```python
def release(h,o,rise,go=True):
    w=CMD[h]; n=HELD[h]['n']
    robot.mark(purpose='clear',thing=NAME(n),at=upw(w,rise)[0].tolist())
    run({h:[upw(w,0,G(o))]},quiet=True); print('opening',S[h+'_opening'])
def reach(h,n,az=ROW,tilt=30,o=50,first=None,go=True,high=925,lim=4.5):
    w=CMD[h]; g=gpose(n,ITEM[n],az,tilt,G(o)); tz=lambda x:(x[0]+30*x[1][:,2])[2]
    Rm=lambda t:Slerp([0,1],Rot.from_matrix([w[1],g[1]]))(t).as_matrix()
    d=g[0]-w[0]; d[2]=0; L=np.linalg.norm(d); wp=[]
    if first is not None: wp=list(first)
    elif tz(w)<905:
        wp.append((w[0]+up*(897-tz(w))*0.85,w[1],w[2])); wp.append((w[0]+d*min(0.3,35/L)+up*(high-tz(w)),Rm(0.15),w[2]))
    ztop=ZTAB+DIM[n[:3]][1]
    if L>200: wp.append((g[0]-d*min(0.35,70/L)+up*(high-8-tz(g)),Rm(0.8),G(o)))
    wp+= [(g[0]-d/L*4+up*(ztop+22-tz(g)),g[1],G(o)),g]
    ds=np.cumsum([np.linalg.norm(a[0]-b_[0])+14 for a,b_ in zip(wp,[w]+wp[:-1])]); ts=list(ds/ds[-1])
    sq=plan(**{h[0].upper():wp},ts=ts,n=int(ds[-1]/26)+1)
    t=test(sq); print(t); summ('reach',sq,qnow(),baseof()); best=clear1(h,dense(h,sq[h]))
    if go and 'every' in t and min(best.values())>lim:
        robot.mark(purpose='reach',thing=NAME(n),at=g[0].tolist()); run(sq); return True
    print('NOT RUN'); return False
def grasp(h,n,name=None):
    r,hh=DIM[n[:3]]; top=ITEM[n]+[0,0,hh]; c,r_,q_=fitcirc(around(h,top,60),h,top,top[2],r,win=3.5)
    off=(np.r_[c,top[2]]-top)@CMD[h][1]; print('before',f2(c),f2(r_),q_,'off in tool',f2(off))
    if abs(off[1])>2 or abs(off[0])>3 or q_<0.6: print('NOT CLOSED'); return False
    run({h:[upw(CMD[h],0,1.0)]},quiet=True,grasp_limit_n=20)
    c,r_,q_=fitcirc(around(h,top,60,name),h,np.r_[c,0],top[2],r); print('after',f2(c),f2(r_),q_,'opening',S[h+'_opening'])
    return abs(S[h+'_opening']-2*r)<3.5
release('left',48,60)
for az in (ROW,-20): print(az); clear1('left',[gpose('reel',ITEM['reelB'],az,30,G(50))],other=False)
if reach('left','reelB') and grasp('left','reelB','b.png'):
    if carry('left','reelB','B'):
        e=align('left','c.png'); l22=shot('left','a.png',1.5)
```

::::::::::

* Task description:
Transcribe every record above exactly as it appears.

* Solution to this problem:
```python
def release(h,o,rise,go=True):
    w=CMD[h]; n=HELD[h]['n']
    robot.mark(purpose='clear',thing=NAME(n),at=upw(w,rise)[0].tolist())
    run({h:[upw(w,0,G(o))]},quiet=True); print('opening',S[h+'_opening'])
def reach(h,n,az=ROW,tilt=30,o=50,first=None,go=True,high=925,lim=4.5):
    w=CMD[h]; g=gpose(n,ITEM[n],az,tilt,G(o)); tz=lambda x:(x[0]+30*x[1][:,2])[2]
    Rm=lambda t:Slerp([0,1],Rot.from_matrix([w[1],g[1]]))(t).as_matrix()
    d=g[0]-w[0]; d[2]=0; L=np.linalg.norm(d); wp=[]
    if first is not None: wp=list(first)
    elif tz(w)<905:
        wp.append((w[0]+up*(897-tz(w))*0.85,w[1],w[2])); wp.append((w[0]+d*min(0.3,35/L)+up*(high-tz(w)),Rm(0.15),w[2]))
    ztop=ZTAB+DIM[n[:3]][1]
    if L>200: wp.append((g[0]-d*min(0.35,70/L)+up*(high-8-tz(g)),Rm(0.8),G(o)))
    wp+= [(g[0]-d/L*4+up*(ztop+22-tz(g)),g[1],G(o)),g]
    ds=np.cumsum([np.linalg.norm(a[0]-b_[0])+14 for a,b_ in zip(wp,[w]+wp[:-1])]); ts=list(ds/ds[-1])
    sq=plan(**{h[0].upper():wp},ts=ts,n=int(ds[-1]/26)+1)
    t=test(sq); print(t); summ('reach',sq,qnow(),baseof()); best=clear1(h,dense(h,sq[h]))
    if go and 'every' in t and min(best.values())>lim:
        robot.mark(purpose='reach',thing=NAME(n),at=g[0].tolist()); run(sq); return True
    print('NOT RUN'); return False
def grasp(h,n,name=None):
    r,hh=DIM[n[:3]]; top=ITEM[n]+[0,0,hh]; c,r_,q_=fitcirc(around(h,top,60),h,top,top[2],r,win=3.5)
    off=(np.r_[c,top[2]]-top)@CMD[h][1]; print('before',f2(c),f2(r_),q_,'off in tool',f2(off))
    if abs(off[1])>2 or abs(off[0])>3 or q_<0.6: print('NOT CLOSED'); return False
    run({h:[upw(CMD[h],0,1.0)]},quiet=True,grasp_limit_n=20)
    c,r_,q_=fitcirc(around(h,top,60,name),h,np.r_[c,0],top[2],r); print('after',f2(c),f2(r_),q_,'opening',S[h+'_opening'])
    return abs(S[h+'_opening']-2*r)<3.5
release('left',48,60)
for az in (ROW,-20): print(az); clear1('left',[gpose('reel',ITEM['reelB'],az,30,G(50))],other=False)
if reach('left','reelB') and grasp('left','reelB','b.png'):
    if carry('left','reelB','B'):
        e=align('left','c.png'); l22=shot('left','a.png',1.5)
```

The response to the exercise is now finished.